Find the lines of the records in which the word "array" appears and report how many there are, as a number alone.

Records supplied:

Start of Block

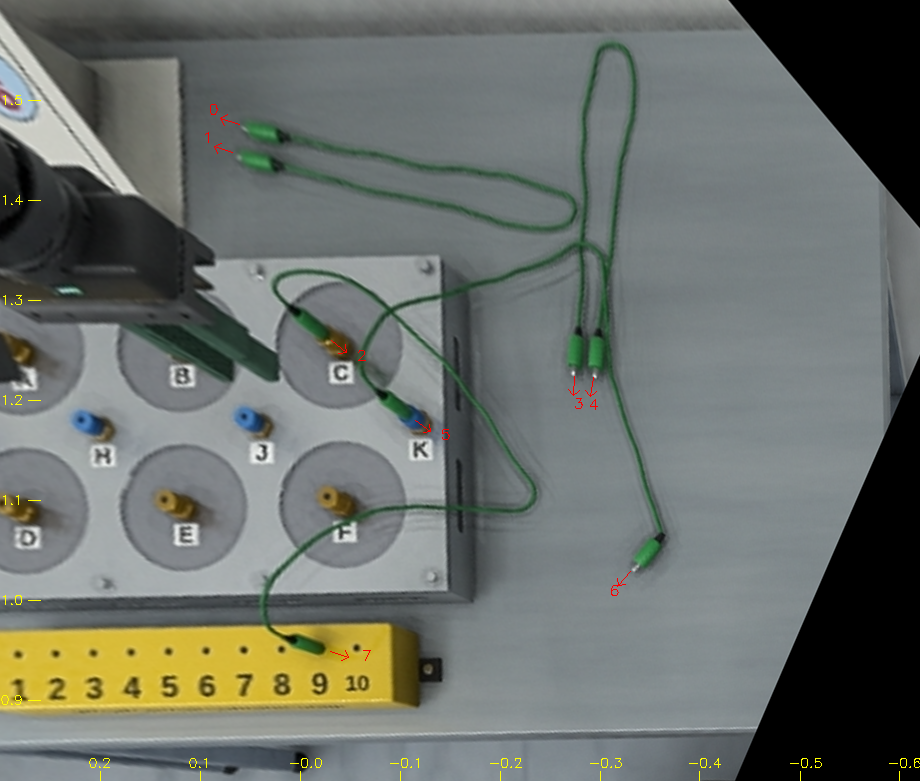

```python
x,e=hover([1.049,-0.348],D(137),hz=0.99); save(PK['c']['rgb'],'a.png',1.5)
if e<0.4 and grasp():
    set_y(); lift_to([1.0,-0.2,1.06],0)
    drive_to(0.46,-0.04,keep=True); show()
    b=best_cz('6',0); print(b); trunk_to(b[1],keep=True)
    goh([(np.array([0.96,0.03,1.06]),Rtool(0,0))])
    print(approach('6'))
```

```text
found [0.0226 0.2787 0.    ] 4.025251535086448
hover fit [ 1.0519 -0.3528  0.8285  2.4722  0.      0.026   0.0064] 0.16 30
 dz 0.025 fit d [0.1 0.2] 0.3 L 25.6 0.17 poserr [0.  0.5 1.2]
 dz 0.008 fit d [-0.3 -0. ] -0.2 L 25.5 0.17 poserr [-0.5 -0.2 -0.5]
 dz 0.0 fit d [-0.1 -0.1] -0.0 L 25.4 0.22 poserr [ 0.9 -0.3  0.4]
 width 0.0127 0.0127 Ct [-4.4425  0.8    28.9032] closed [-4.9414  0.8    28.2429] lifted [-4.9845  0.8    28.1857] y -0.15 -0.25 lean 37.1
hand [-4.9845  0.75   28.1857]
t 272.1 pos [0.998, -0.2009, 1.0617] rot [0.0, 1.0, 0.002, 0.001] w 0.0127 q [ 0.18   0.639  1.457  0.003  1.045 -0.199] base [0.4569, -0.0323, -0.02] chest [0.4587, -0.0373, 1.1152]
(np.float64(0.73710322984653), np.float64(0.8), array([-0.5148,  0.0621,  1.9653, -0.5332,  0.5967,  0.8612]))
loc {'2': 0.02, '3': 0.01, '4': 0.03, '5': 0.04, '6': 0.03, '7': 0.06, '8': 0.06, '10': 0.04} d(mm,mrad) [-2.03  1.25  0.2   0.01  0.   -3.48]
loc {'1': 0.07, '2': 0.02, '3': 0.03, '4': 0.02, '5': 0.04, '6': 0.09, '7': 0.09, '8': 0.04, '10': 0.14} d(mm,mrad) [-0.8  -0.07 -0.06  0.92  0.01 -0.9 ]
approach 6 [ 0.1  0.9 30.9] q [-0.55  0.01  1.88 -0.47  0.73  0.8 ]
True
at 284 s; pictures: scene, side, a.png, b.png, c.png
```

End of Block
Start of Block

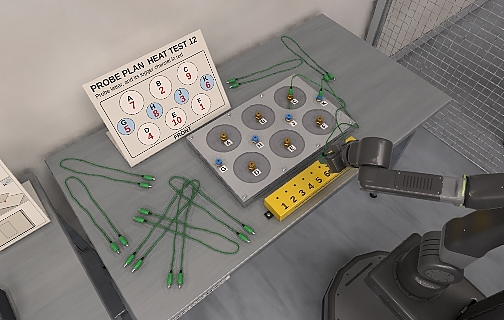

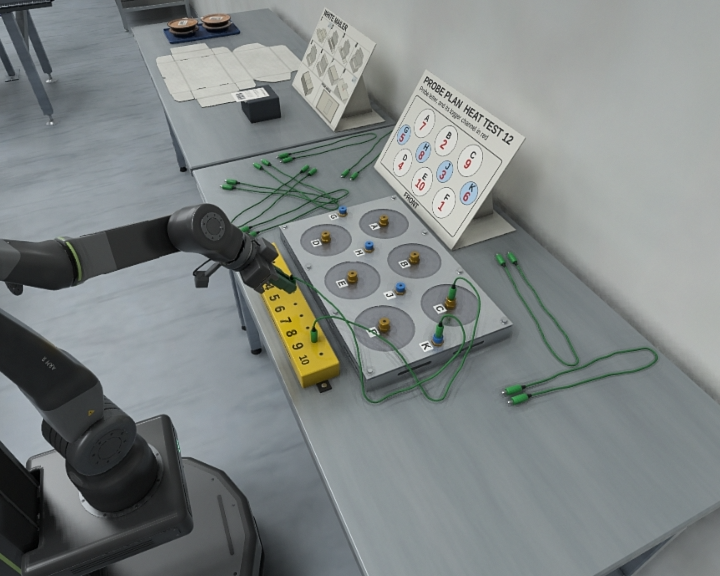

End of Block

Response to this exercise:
2